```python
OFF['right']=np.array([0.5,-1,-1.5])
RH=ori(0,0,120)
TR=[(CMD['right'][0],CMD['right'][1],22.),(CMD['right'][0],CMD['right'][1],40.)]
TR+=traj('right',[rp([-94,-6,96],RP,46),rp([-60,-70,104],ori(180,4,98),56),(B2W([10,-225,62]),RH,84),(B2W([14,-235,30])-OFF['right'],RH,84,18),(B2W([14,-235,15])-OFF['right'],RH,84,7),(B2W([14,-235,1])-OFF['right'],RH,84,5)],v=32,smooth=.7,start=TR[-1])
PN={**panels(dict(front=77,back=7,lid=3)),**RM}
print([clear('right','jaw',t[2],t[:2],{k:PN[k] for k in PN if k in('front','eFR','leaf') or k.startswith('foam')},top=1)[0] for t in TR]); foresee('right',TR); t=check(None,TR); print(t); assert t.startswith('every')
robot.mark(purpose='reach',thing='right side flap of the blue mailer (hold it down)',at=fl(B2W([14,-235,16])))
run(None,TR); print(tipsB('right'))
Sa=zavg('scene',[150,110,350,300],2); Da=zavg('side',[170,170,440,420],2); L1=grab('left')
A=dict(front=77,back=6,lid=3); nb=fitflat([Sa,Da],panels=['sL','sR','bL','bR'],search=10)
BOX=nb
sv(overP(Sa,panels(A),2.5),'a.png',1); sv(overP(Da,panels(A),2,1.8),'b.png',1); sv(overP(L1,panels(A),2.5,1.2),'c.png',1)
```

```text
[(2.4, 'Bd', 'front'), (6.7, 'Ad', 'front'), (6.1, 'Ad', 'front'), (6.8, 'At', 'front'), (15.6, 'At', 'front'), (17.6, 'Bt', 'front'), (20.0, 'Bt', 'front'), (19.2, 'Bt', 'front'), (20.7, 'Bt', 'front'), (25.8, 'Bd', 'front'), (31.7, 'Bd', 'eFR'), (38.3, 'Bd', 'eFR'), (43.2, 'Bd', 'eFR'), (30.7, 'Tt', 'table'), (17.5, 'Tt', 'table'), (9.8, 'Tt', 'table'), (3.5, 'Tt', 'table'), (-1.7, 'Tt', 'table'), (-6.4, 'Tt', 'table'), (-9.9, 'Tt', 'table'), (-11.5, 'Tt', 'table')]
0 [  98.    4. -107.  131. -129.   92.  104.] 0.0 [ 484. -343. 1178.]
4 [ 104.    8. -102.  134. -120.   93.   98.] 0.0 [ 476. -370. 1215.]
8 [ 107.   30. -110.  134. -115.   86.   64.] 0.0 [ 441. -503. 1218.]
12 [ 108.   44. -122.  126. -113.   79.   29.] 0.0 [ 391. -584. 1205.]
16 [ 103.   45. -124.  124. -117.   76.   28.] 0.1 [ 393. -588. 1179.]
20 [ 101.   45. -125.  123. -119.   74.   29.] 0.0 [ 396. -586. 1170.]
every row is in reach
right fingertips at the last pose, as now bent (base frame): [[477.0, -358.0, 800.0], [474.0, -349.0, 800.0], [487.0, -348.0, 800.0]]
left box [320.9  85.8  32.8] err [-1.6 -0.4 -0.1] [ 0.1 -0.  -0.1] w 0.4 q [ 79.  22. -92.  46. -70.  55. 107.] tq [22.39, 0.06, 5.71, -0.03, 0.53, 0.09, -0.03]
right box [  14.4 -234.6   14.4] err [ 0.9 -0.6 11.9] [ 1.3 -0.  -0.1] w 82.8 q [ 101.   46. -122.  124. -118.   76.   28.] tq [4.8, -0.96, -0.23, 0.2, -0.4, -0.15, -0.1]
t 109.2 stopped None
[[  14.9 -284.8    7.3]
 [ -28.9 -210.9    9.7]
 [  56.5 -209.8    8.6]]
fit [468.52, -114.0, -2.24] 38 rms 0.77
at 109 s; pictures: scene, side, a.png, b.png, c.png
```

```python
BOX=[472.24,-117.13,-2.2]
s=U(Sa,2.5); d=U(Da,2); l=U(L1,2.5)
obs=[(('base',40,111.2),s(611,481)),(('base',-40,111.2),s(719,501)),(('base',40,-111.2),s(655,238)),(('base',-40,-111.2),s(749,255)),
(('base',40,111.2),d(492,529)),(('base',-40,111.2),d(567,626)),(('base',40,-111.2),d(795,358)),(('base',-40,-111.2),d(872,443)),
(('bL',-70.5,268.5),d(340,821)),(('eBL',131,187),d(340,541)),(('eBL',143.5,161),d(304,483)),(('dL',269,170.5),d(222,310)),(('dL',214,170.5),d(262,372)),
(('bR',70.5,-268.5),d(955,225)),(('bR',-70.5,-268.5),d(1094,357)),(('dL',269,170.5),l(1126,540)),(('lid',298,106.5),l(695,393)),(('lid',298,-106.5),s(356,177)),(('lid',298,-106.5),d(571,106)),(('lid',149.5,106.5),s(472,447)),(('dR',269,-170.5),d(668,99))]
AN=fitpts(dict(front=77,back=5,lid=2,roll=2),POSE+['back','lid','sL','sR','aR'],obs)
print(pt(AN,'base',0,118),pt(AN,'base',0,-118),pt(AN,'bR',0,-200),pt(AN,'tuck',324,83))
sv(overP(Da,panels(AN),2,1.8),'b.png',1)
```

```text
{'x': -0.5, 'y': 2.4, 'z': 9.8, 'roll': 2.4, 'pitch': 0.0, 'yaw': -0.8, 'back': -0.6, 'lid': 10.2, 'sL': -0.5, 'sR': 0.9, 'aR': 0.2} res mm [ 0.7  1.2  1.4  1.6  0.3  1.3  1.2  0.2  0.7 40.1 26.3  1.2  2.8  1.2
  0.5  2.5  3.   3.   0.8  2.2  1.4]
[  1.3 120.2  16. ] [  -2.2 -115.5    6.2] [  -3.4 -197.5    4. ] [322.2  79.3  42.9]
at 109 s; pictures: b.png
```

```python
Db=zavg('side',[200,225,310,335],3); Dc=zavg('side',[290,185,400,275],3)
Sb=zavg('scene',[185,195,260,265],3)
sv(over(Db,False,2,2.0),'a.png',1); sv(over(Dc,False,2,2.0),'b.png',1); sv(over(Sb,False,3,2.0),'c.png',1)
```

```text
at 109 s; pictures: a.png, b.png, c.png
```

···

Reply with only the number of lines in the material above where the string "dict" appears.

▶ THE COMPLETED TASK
3